Оказывается, главная радость, которую ей принесет Завтра, это письмо от отца. Он не написал ей ни разу. Понять не могу, есть ли у этого человека сердце.
— Ну, допустим, мисс Ширли, что он глядеть на меня не хотел, но ведь письмо-то можно написать и не глядя.
— Кто говорит, что он глядеть на тебя не хотел? — возмущенно спросила я.
— Марта. И наверное, это правда, а то бы он иногда приезжал ко мне.
В тот вечер она была Бет… Она вспоминает отца только в обличье Бет. Становясь Бетти, она строит гримасы за спиной у бабушки и Марты; но, превращаясь в Элси, раскаивается в своем плохом поведении и, может быть, даже призналась бы в нем, если бы так не боялась старух. Элизабет она бывает очень редко, и тогда лицо у нее становится как у человека, который слушает волшебную музыку и знает, о чем розы разговаривают с маргаритками. Это такая необычная девочка, Джильберт… ее душа отзывается на добро, как листья наших ив на малейшее дуновение ветерка. Я ее очень полюбила. Так бы, кажется, и растерзала этих двух старух за то, что они заставляют ее спать в темноте.
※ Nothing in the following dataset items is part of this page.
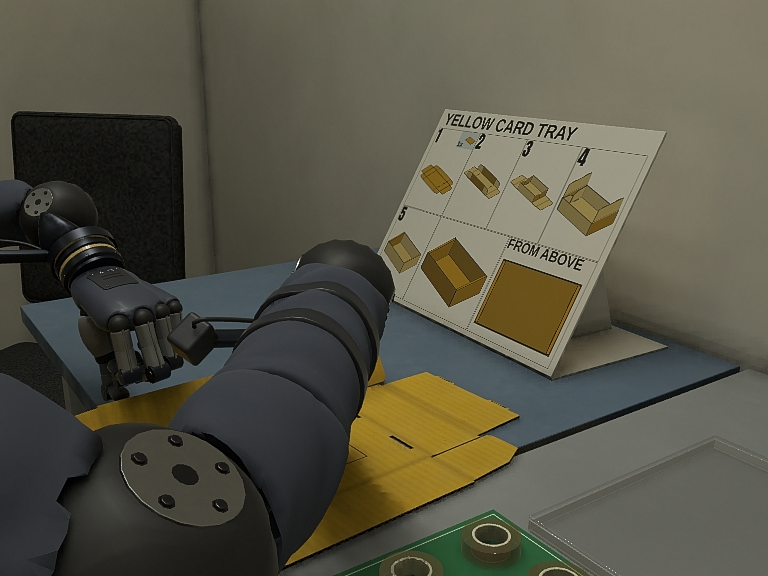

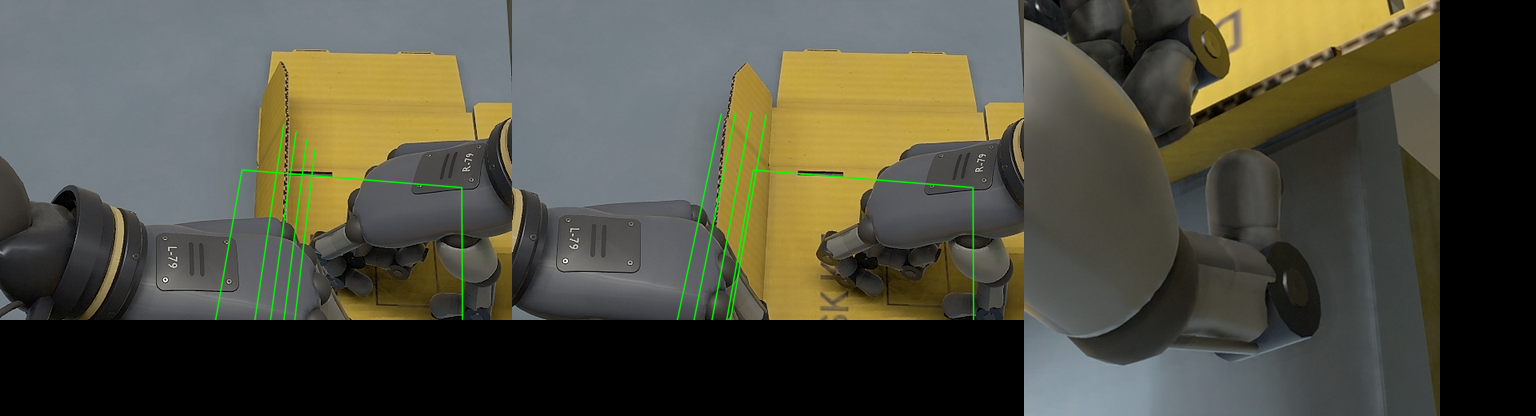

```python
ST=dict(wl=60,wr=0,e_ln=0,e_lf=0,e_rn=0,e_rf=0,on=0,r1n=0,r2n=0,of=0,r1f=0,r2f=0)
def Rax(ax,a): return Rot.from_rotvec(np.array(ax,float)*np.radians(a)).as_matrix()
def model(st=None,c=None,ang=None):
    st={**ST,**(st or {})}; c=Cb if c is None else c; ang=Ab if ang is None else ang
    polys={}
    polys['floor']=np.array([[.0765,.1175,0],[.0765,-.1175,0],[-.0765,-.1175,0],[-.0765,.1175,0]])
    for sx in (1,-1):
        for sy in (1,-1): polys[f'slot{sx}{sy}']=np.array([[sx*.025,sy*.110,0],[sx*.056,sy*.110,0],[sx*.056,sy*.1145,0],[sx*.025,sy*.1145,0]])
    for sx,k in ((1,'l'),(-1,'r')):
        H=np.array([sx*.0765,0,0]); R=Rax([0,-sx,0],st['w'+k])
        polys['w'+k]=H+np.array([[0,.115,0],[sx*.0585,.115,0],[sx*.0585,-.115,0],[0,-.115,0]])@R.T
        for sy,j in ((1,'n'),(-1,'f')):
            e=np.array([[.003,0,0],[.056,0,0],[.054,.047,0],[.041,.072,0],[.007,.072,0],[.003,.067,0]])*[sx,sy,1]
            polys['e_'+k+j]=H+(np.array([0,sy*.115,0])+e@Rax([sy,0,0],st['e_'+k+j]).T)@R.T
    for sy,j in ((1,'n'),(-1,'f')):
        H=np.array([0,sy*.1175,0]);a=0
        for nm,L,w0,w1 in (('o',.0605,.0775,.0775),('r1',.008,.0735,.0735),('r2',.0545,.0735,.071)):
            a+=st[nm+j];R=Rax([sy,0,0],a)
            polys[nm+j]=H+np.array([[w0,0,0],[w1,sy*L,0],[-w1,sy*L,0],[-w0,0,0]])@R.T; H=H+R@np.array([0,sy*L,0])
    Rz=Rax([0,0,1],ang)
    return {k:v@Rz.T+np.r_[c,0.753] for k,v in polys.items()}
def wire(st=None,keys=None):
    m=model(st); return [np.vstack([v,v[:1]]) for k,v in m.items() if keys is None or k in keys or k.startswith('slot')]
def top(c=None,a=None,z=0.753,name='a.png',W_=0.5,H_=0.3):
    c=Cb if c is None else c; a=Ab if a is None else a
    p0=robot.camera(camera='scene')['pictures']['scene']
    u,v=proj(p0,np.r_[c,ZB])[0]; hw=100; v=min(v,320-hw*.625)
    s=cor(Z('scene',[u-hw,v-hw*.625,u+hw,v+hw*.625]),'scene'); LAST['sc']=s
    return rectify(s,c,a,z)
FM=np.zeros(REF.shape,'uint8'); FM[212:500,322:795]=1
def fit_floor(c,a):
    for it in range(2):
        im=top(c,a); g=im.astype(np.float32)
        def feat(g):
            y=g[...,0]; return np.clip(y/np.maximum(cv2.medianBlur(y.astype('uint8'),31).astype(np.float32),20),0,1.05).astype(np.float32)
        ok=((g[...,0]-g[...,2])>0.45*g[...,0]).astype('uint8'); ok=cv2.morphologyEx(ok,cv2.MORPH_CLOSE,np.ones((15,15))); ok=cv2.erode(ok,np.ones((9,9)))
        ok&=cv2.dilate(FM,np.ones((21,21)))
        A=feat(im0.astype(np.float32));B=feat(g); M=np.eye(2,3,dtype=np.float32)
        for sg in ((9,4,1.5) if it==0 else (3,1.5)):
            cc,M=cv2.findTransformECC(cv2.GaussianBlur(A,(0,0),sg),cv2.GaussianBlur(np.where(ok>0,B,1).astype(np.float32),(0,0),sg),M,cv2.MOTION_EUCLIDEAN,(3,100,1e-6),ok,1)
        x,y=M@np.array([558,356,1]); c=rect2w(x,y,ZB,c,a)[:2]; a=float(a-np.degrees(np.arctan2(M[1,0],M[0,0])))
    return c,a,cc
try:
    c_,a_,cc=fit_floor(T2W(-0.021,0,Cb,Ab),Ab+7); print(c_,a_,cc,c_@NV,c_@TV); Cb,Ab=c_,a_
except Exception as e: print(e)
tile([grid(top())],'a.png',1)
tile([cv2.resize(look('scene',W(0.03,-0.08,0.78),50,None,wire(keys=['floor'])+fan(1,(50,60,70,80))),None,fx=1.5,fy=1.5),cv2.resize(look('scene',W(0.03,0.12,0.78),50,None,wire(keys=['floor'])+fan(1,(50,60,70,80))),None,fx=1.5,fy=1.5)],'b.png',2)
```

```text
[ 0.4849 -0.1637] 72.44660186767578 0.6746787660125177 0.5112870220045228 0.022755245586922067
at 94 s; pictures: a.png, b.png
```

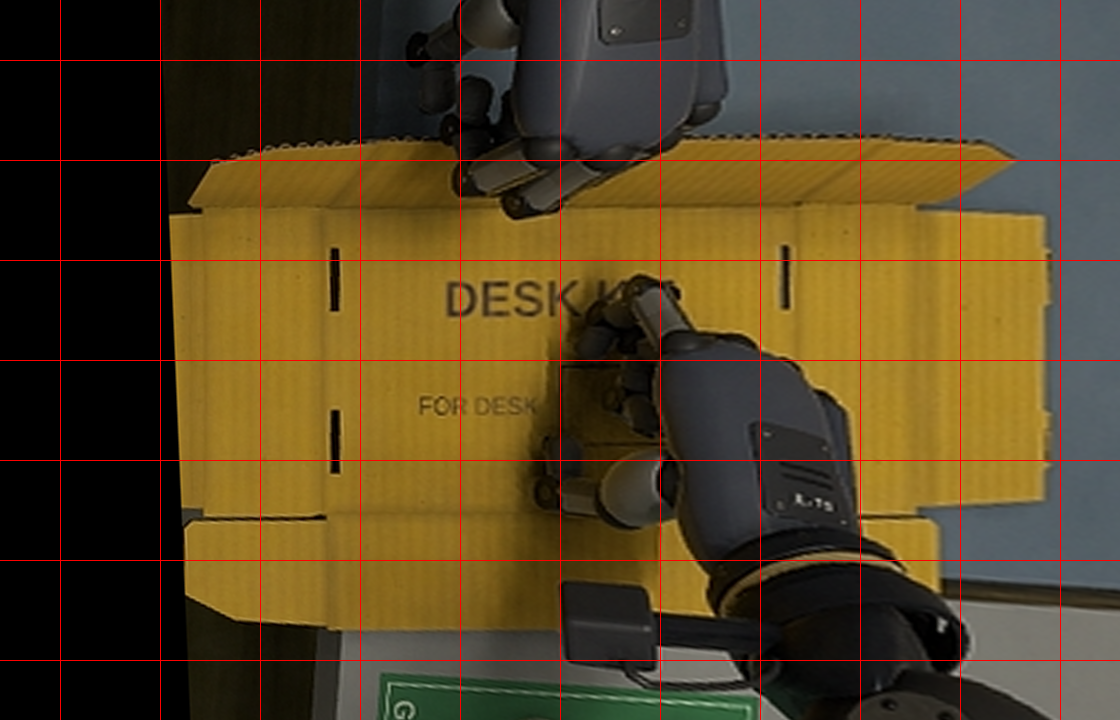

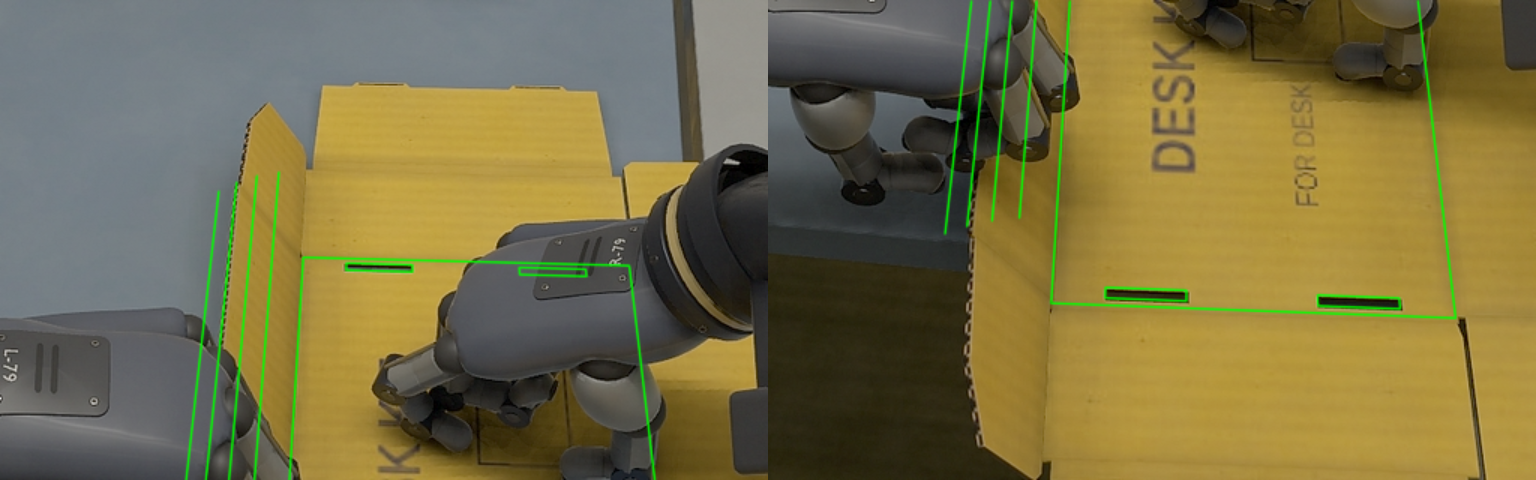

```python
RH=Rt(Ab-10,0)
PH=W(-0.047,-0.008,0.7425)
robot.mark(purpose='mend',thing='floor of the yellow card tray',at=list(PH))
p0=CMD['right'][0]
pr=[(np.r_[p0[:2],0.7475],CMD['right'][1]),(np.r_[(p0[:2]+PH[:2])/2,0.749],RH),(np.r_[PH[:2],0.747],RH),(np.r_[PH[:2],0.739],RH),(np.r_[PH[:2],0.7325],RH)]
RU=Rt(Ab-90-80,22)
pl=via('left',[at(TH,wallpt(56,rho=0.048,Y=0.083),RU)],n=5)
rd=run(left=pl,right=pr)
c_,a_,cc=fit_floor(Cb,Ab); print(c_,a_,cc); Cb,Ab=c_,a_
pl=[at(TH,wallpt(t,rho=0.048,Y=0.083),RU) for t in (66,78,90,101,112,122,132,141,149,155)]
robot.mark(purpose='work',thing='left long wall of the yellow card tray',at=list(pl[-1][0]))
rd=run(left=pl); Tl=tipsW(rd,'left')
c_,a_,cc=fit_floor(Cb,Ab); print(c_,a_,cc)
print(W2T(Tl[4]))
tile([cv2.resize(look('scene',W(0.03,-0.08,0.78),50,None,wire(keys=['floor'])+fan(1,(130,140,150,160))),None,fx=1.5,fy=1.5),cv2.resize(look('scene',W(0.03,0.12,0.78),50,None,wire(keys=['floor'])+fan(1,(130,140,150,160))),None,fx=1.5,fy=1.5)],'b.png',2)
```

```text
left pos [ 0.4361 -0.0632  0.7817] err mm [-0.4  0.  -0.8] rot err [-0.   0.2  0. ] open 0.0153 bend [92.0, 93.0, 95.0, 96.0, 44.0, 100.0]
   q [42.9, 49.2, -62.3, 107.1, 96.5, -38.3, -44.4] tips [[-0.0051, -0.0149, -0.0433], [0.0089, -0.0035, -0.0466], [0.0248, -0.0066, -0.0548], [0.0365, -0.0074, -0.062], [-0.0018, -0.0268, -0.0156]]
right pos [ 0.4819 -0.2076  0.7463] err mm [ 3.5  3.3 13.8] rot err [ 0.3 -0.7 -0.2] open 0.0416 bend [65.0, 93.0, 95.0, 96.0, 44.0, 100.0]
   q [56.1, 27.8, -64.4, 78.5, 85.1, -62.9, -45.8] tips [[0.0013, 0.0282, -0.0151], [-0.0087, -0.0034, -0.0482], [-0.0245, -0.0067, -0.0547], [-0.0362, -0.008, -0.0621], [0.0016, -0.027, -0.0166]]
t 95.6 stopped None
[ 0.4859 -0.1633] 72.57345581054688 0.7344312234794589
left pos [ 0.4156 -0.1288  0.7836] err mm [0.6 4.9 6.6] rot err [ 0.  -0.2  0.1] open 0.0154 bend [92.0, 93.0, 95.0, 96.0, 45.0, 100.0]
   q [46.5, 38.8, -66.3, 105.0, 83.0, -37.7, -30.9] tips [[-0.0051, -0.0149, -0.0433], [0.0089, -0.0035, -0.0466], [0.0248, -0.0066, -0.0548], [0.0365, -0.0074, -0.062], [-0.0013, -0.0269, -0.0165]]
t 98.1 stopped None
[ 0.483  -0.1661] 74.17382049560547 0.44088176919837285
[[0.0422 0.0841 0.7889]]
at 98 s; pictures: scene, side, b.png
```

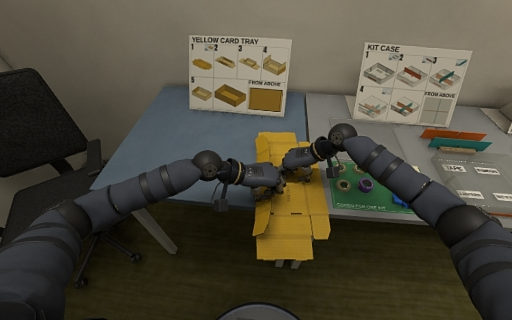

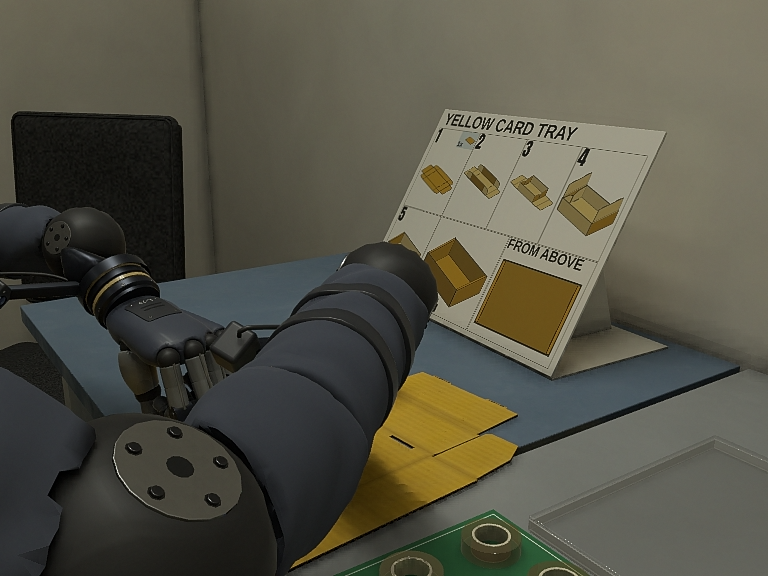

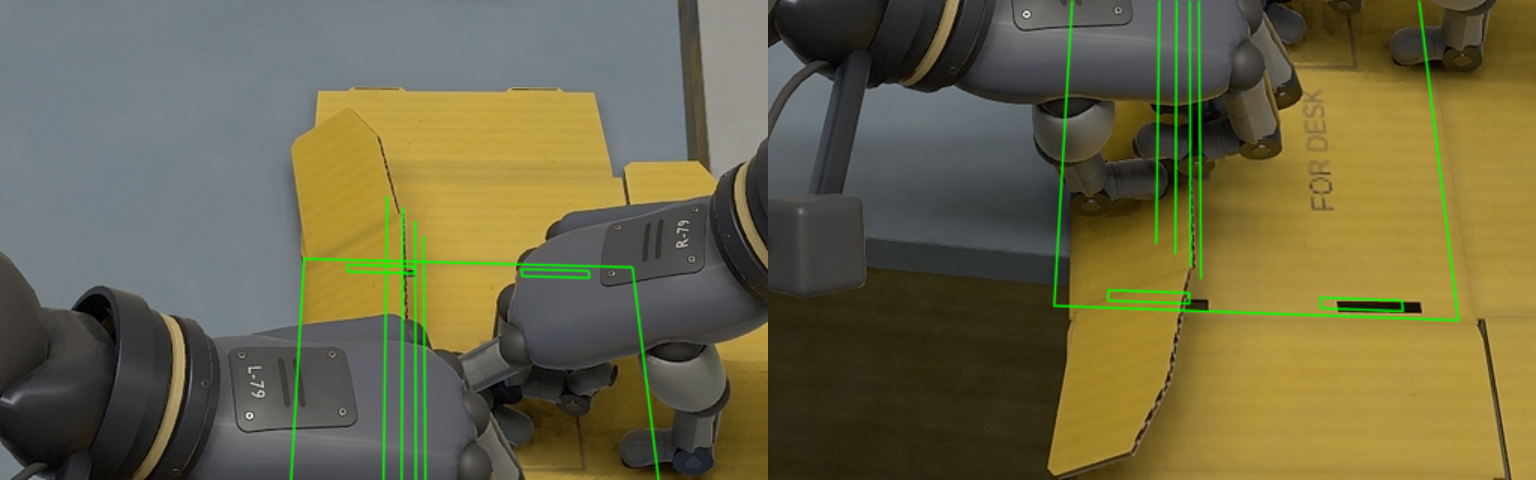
— Марта говорит, я уже большая и могу спать без огня. Но самой себе я кажусь ужасно маленькой, мисс Ширли, а ночь такая огромная и страшная. И потом, У меня в комнате стоит чучело вороны, и я его боюсь. Марта как-то сказала, что если я буду плакать, ворона выклюет мне глаза. Конечно, я в это не верю, но мне все равно страшно. Ночью кто-то все время шепчется. Но Завтра я не буду ничего бояться… даже того, что меня похитят.
— Откуда ты взяла, что тебя могут похитить, Элизабет?
— Марта говорит, что если я пойду куда-нибудь одна или буду разговаривать с незнакомыми людьми, то это может случиться. Но вы ведь не незнакомый человек, мисс Ширли?
— Нет, моя радость, мы всегда знали друг друга в твоем Завтра, — сказала я.